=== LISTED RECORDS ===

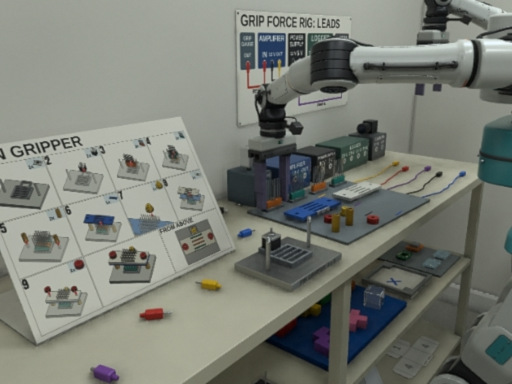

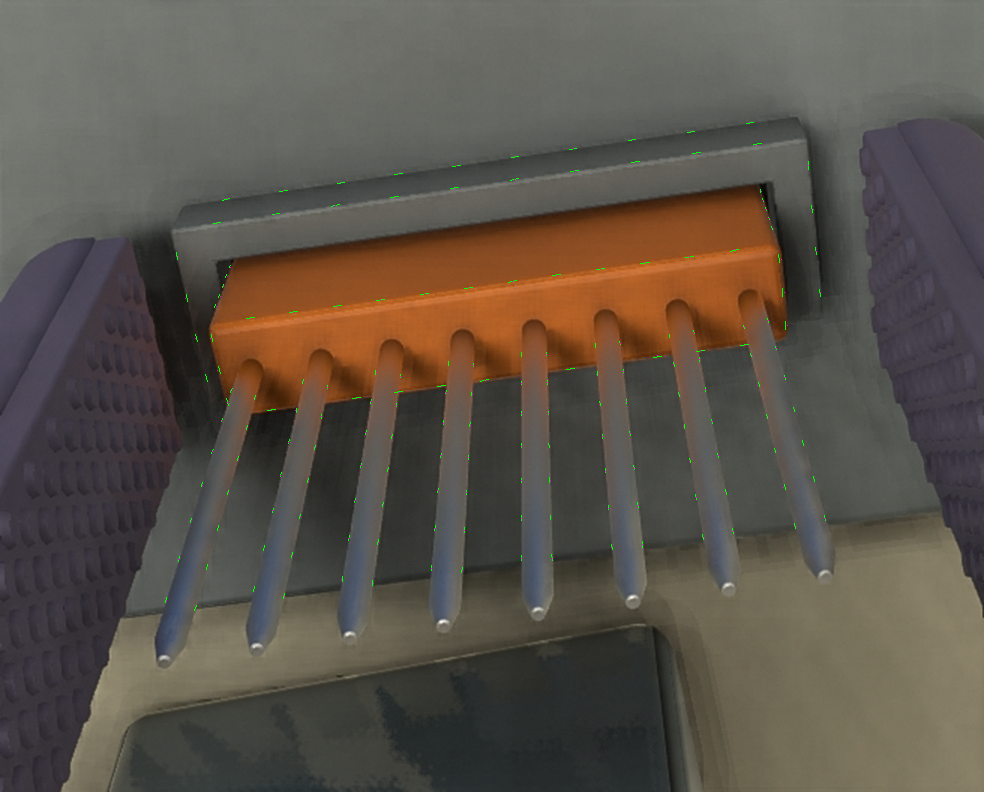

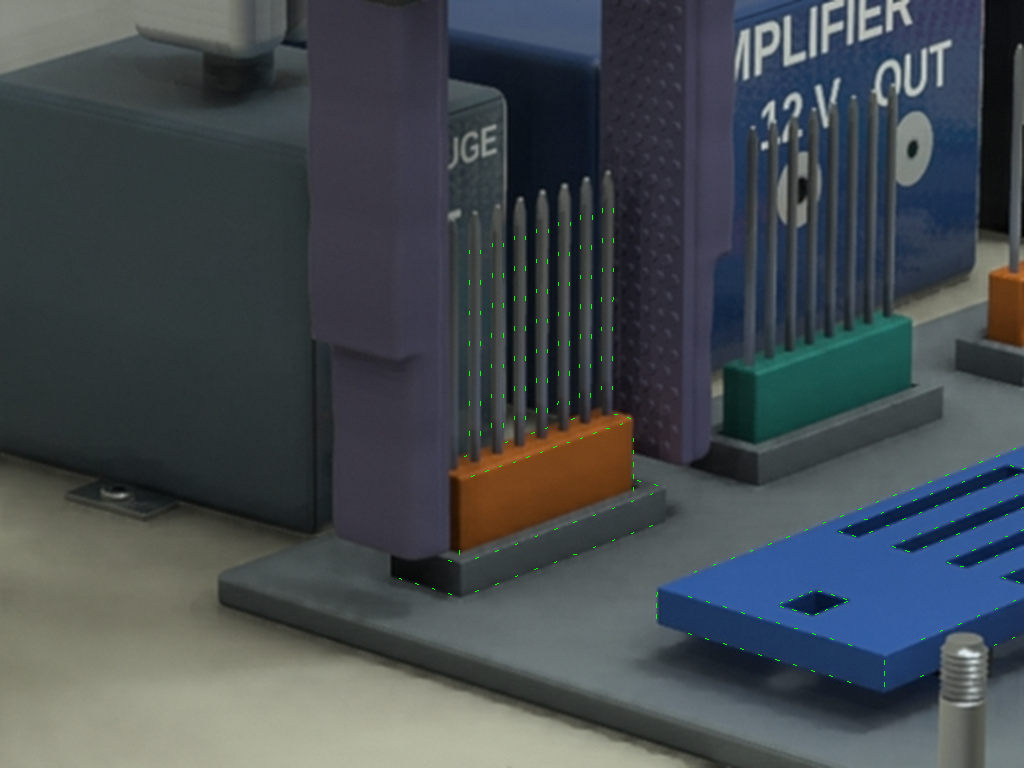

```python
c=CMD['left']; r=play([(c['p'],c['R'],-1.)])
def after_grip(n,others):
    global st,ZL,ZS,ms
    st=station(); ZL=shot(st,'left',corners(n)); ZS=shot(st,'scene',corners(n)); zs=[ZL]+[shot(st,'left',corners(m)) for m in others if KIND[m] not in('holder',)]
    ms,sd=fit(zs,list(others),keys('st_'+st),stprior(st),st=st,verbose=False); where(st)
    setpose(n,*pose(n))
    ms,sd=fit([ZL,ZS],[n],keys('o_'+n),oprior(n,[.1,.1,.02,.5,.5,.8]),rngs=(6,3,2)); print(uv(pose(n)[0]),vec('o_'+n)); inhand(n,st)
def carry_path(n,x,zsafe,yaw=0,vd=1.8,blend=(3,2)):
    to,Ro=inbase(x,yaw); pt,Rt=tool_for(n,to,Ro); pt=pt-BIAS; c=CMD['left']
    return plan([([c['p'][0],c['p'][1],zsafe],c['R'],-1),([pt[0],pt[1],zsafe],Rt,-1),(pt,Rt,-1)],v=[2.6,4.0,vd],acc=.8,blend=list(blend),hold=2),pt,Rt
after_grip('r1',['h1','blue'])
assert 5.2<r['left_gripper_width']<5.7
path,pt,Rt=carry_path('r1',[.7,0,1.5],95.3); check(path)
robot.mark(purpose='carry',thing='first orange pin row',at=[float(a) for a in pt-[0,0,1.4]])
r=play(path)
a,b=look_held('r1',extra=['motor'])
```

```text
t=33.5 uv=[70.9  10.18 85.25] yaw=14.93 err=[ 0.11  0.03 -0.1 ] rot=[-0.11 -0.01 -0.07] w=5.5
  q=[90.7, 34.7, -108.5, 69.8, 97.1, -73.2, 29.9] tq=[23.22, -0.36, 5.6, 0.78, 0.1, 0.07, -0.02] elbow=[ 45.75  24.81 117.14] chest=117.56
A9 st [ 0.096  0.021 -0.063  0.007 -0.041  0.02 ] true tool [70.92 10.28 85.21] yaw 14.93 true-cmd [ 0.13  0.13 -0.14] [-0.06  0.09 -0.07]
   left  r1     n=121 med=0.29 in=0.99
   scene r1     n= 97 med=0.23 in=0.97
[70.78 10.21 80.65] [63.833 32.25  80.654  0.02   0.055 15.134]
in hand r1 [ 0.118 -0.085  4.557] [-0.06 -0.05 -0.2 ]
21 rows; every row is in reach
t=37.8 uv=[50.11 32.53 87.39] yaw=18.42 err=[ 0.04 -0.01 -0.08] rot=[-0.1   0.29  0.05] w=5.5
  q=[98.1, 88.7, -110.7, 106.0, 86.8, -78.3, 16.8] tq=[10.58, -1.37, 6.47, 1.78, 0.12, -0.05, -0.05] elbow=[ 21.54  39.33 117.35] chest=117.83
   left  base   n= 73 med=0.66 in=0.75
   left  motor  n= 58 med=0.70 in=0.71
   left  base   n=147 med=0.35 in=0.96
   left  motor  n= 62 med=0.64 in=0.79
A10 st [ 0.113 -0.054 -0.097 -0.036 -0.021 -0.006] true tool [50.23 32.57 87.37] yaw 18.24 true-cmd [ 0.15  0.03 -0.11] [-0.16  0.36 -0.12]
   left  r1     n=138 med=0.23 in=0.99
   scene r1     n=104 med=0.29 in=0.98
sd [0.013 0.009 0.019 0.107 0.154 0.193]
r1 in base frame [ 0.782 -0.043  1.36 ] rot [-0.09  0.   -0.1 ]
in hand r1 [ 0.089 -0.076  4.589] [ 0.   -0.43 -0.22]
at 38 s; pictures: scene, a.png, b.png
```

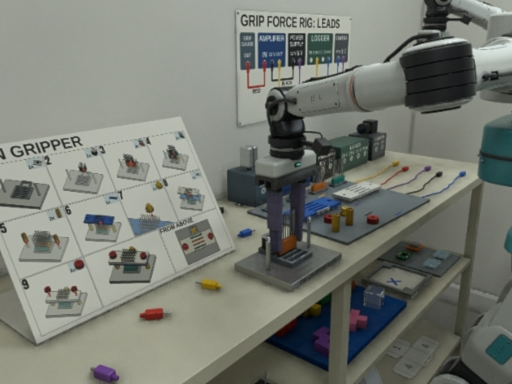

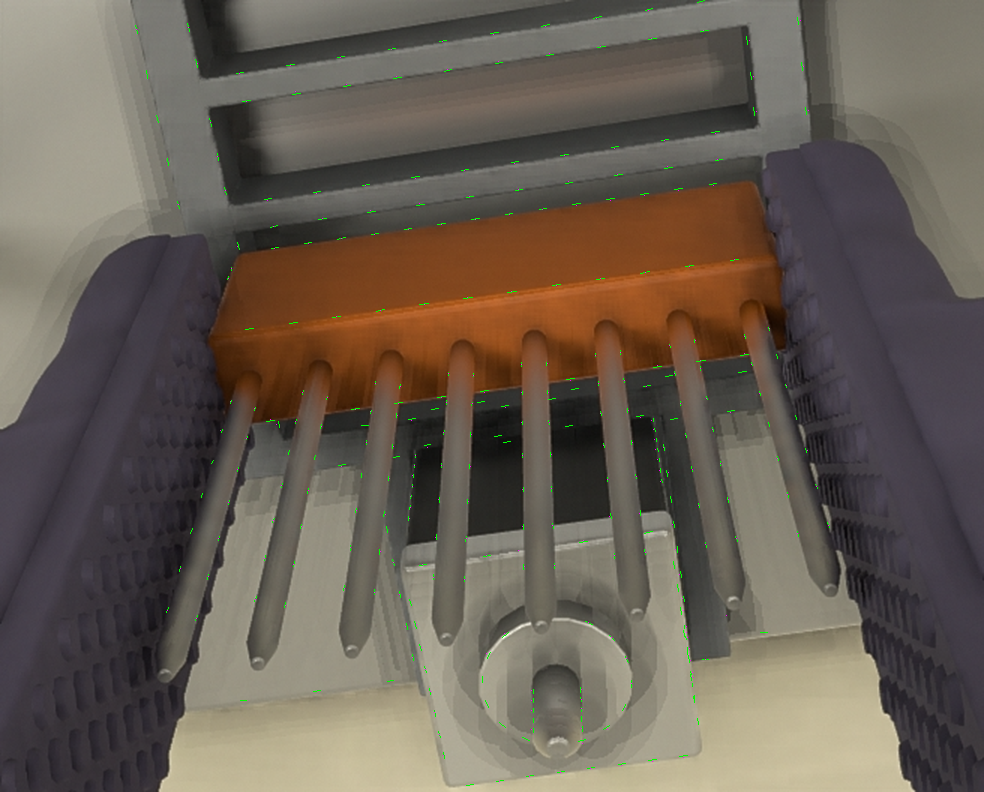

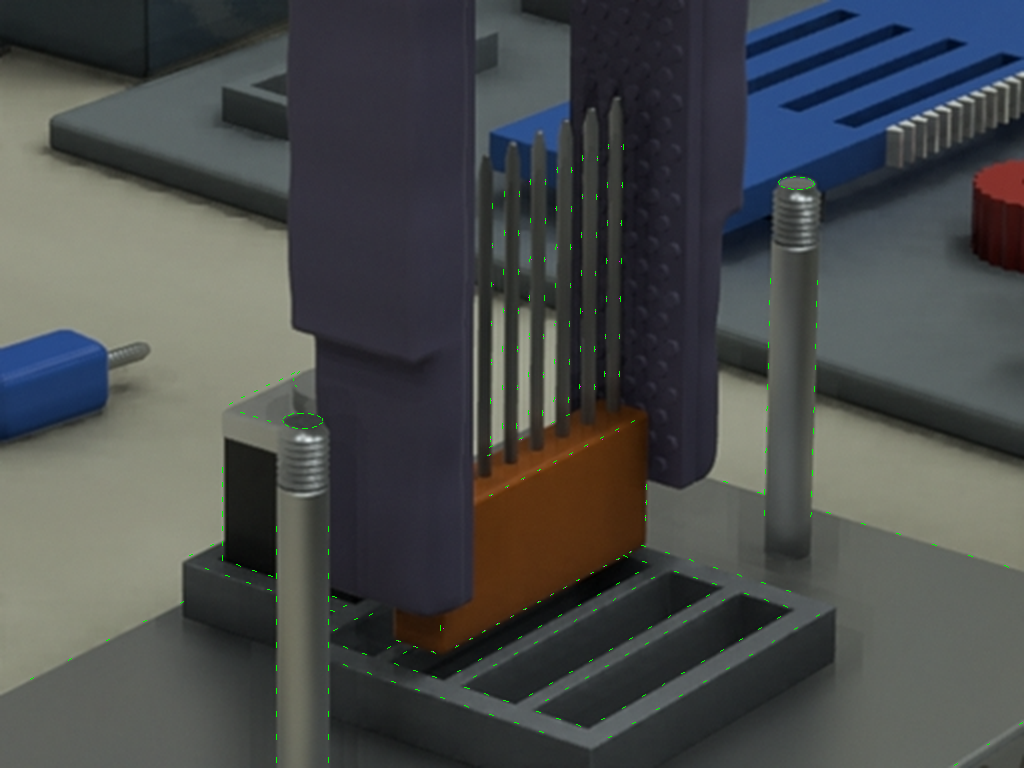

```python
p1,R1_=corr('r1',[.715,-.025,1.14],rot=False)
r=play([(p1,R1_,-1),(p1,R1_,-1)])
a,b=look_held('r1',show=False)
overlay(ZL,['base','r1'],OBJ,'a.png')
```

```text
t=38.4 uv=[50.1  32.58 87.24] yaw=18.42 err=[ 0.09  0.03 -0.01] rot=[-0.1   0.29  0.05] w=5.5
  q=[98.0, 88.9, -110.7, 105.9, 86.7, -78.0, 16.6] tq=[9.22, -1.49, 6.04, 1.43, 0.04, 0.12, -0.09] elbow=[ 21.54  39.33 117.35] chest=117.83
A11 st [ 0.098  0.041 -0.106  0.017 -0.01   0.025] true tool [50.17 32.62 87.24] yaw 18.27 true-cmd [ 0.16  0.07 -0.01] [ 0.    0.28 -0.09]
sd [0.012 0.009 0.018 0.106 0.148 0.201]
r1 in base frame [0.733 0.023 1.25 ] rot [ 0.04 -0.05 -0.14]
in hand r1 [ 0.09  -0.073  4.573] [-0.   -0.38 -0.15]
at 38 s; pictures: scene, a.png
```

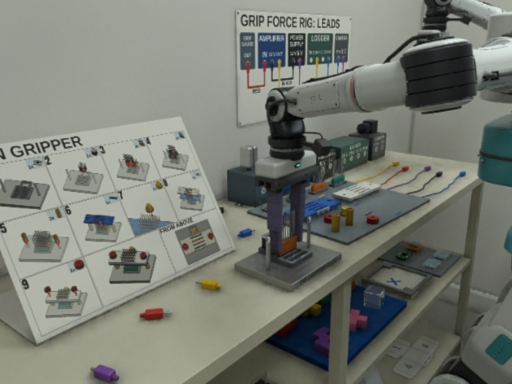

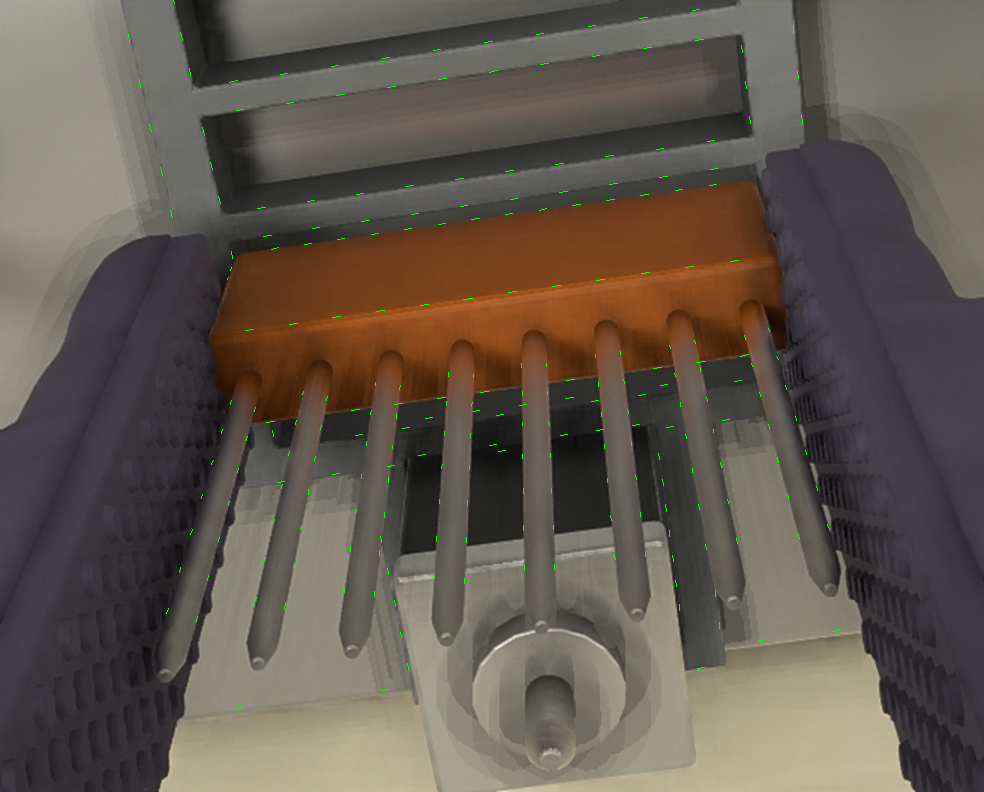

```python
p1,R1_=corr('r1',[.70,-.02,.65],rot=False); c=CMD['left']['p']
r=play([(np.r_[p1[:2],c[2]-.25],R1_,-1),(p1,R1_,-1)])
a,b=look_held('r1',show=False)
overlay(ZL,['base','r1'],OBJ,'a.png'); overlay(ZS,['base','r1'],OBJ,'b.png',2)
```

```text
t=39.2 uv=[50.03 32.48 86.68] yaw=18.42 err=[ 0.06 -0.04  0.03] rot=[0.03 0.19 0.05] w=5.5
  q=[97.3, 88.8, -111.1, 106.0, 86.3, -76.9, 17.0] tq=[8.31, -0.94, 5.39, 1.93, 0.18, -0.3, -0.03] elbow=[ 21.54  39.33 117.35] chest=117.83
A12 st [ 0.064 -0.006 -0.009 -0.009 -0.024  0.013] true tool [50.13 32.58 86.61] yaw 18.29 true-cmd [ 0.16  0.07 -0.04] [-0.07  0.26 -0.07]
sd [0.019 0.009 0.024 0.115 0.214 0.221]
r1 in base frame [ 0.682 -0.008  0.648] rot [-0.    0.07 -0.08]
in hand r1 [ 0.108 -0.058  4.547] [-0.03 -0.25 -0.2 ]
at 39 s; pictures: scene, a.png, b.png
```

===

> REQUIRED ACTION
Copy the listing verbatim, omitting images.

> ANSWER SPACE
```python
c=CMD['left']; r=play([(c['p'],c['R'],-1.)])
def after_grip(n,others):
    global st,ZL,ZS,ms
    st=station(); ZL=shot(st,'left',corners(n)); ZS=shot(st,'scene',corners(n)); zs=[ZL]+[shot(st,'left',corners(m)) for m in others if KIND[m] not in('holder',)]
    ms,sd=fit(zs,list(others),keys('st_'+st),stprior(st),st=st,verbose=False); where(st)
    setpose(n,*pose(n))
    ms,sd=fit([ZL,ZS],[n],keys('o_'+n),oprior(n,[.1,.1,.02,.5,.5,.8]),rngs=(6,3,2)); print(uv(pose(n)[0]),vec('o_'+n)); inhand(n,st)
def carry_path(n,x,zsafe,yaw=0,vd=1.8,blend=(3,2)):
    to,Ro=inbase(x,yaw); pt,Rt=tool_for(n,to,Ro); pt=pt-BIAS; c=CMD['left']
    return plan([([c['p'][0],c['p'][1],zsafe],c['R'],-1),([pt[0],pt[1],zsafe],Rt,-1),(pt,Rt,-1)],v=[2.6,4.0,vd],acc=.8,blend=list(blend),hold=2),pt,Rt
after_grip('r1',['h1','blue'])
assert 5.2<r['left_gripper_width']<5.7
path,pt,Rt=carry_path('r1',[.7,0,1.5],95.3); check(path)
robot.mark(purpose='carry',thing='first orange pin row',at=[float(a) for a in pt-[0,0,1.4]])
r=play(path)
a,b=look_held('r1',extra=['motor'])
```

```text
t=33.5 uv=[70.9  10.18 85.25] yaw=14.93 err=[ 0.11  0.03 -0.1 ] rot=[-0.11 -0.01 -0.07] w=5.5
  q=[90.7, 34.7, -108.5, 69.8, 97.1, -73.2, 29.9] tq=[23.22, -0.36, 5.6, 0.78, 0.1, 0.07, -0.02] elbow=[ 45.75  24.81 117.14] chest=117.56
A9 st [ 0.096  0.021 -0.063  0.007 -0.041  0.02 ] true tool [70.92 10.28 85.21] yaw 14.93 true-cmd [ 0.13  0.13 -0.14] [-0.06  0.09 -0.07]
   left  r1     n=121 med=0.29 in=0.99
   scene r1     n= 97 med=0.23 in=0.97
[70.78 10.21 80.65] [63.833 32.25  80.654  0.02   0.055 15.134]
in hand r1 [ 0.118 -0.085  4.557] [-0.06 -0.05 -0.2 ]
21 rows; every row is in reach
t=37.8 uv=[50.11 32.53 87.39] yaw=18.42 err=[ 0.04 -0.01 -0.08] rot=[-0.1   0.29  0.05] w=5.5
  q=[98.1, 88.7, -110.7, 106.0, 86.8, -78.3, 16.8] tq=[10.58, -1.37, 6.47, 1.78, 0.12, -0.05, -0.05] elbow=[ 21.54  39.33 117.35] chest=117.83
   left  base   n= 73 med=0.66 in=0.75
   left  motor  n= 58 med=0.70 in=0.71
   left  base   n=147 med=0.35 in=0.96
   left  motor  n= 62 med=0.64 in=0.79
A10 st [ 0.113 -0.054 -0.097 -0.036 -0.021 -0.006] true tool [50.23 32.57 87.37] yaw 18.24 true-cmd [ 0.15  0.03 -0.11] [-0.16  0.36 -0.12]
   left  r1     n=138 med=0.23 in=0.99
   scene r1     n=104 med=0.29 in=0.98
sd [0.013 0.009 0.019 0.107 0.154 0.193]
r1 in base frame [ 0.782 -0.043  1.36 ] rot [-0.09  0.   -0.1 ]
in hand r1 [ 0.089 -0.076  4.589] [ 0.   -0.43 -0.22]
at 38 s; pictures: scene, a.png, b.png
```




```python
p1,R1_=corr('r1',[.715,-.025,1.14],rot=False)
r=play([(p1,R1_,-1),(p1,R1_,-1)])
a,b=look_held('r1',show=False)
overlay(ZL,['base','r1'],OBJ,'a.png')
```

```text
t=38.4 uv=[50.1  32.58 87.24] yaw=18.42 err=[ 0.09  0.03 -0.01] rot=[-0.1   0.29  0.05] w=5.5
  q=[98.0, 88.9, -110.7, 105.9, 86.7, -78.0, 16.6] tq=[9.22, -1.49, 6.04, 1.43, 0.04, 0.12, -0.09] elbow=[ 21.54  39.33 117.35] chest=117.83
A11 st [ 0.098  0.041 -0.106  0.017 -0.01   0.025] true tool [50.17 32.62 87.24] yaw 18.27 true-cmd [ 0.16  0.07 -0.01] [ 0.    0.28 -0.09]
sd [0.012 0.009 0.018 0.106 0.148 0.201]
r1 in base frame [0.733 0.023 1.25 ] rot [ 0.04 -0.05 -0.14]
in hand r1 [ 0.09  -0.073  4.573] [-0.   -0.38 -0.15]
at 38 s; pictures: scene, a.png
```



```python
p1,R1_=corr('r1',[.70,-.02,.65],rot=False); c=CMD['left']['p']
r=play([(np.r_[p1[:2],c[2]-.25],R1_,-1),(p1,R1_,-1)])
a,b=look_held('r1',show=False)
overlay(ZL,['base','r1'],OBJ,'a.png'); overlay(ZS,['base','r1'],OBJ,'b.png',2)
```

```text
t=39.2 uv=[50.03 32.48 86.68] yaw=18.42 err=[ 0.06 -0.04  0.03] rot=[0.03 0.19 0.05] w=5.5
  q=[97.3, 88.8, -111.1, 106.0, 86.3, -76.9, 17.0] tq=[8.31, -0.94, 5.39, 1.93, 0.18, -0.3, -0.03] elbow=[ 21.54  39.33 117.35] chest=117.83
A12 st [ 0.064 -0.006 -0.009 -0.009 -0.024  0.013] true tool [50.13 32.58 86.61] yaw 18.29 true-cmd [ 0.16  0.07 -0.04] [-0.07  0.26 -0.07]
sd [0.019 0.009 0.024 0.115 0.214 0.221]
r1 in base frame [ 0.682 -0.008  0.648] rot [-0.    0.07 -0.08]
in hand r1 [ 0.108 -0.058  4.547] [-0.03 -0.25 -0.2 ]
at 39 s; pictures: scene, a.png, b.png
```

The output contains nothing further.